Wednesday, January 5, 2011

I used to walk into a bar and I'd feel the grime crunch in under my feet like the charcoal they used to throw on sidewalks over snow when I was a kid.  I could smell the cold air then, and feel the sleigh behind me rattling around.  Still, no matter how dirty the floor, the stools were always the kind of clean smooth that only comes through heavy usage, place holders for our asses that they are.  Sedentary patterns of flirtation mark their place, keep time with the music, the same smooth sailing of the slope in the middle of a storm, worn down enough to get up enough speed, fluffy enough to crash,--when you get a chance to let free of everything for a few seconds.  All of the caution piled up and folding back on itself can go fuck off, and I'll scamper back up the hill to do it again, thank you very much.

Yep, that's where I'd go.  Before I got all sober.  Shit, like I'm a kid again, too.  Funny, that line.  How you can't repeat things, about how of course you can, about how Dylan ripped it out of an under-read Japanese author writing about a gangster.

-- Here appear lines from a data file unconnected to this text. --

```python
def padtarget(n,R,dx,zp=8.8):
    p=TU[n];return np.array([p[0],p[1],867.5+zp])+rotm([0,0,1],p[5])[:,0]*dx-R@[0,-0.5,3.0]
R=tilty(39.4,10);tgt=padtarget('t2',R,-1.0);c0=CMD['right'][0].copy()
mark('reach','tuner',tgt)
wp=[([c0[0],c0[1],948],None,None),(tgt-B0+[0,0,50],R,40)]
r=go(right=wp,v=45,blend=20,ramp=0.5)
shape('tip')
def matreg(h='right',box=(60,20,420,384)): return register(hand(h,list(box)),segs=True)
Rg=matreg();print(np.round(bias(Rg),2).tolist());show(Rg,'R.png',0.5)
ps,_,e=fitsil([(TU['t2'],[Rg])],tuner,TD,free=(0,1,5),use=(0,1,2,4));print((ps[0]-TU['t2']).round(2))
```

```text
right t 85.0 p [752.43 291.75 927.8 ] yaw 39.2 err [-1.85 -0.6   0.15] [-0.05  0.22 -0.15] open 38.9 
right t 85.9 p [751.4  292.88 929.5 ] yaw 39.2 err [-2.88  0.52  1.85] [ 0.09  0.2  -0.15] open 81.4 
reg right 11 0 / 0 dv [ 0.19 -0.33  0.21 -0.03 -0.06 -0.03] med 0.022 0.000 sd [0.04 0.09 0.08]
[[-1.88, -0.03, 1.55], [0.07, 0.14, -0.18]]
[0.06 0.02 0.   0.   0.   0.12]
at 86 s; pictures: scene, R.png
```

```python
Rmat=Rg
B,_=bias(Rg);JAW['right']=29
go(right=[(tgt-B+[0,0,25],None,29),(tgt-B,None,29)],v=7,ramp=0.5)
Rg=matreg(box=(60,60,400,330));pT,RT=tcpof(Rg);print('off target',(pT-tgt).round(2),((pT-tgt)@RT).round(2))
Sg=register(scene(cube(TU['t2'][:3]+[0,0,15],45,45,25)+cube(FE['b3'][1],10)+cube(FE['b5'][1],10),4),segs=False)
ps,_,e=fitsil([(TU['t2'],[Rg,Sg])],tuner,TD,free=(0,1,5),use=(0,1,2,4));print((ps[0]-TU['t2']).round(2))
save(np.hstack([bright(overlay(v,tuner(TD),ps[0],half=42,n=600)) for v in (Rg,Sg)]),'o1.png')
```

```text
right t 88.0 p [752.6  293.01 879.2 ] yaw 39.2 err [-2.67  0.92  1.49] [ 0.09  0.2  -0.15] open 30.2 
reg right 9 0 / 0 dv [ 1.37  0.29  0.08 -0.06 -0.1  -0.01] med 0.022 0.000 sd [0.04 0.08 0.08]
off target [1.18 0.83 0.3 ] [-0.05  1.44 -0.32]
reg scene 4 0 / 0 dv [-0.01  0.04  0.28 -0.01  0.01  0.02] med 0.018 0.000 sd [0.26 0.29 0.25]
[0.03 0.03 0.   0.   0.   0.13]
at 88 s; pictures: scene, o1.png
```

Tell me you can't feel the cold water pipe sweat under your grip as you reach out for some structure, for a modicum of stability in a blissfully swaying bathroom.  Tell me you can't see the marker scrawled there in the moderately serious tones of stoned sober patrons, having sat away long afternoons into a good case of hemorrhoids and facial hair.  Tell me that you'll be able to live without the friendly embrace of that shockingly bitter IPA that makes you sit up and just beg like a damn dog.  Tell me that you'll commit yourself to something a little more long term, to finding the bliss of the moment without the need for the next minute's bliss.  Tell me that we'll find something out there together, one day, and that it will be perfectly selfless when we find it, being so naively self-centered, we can't find it now or we'd be spoiled forever.  Tell me about late nights and early mornings breaking over shoulders cold and welcome, waves of experience, and about the discipline of waking up, turning around to face them sleep in our eyes, about knowing what you stand for without getting approval for it first, and please, just between us, it's okay, give me the courage not to complain about co-workers to other co-workers.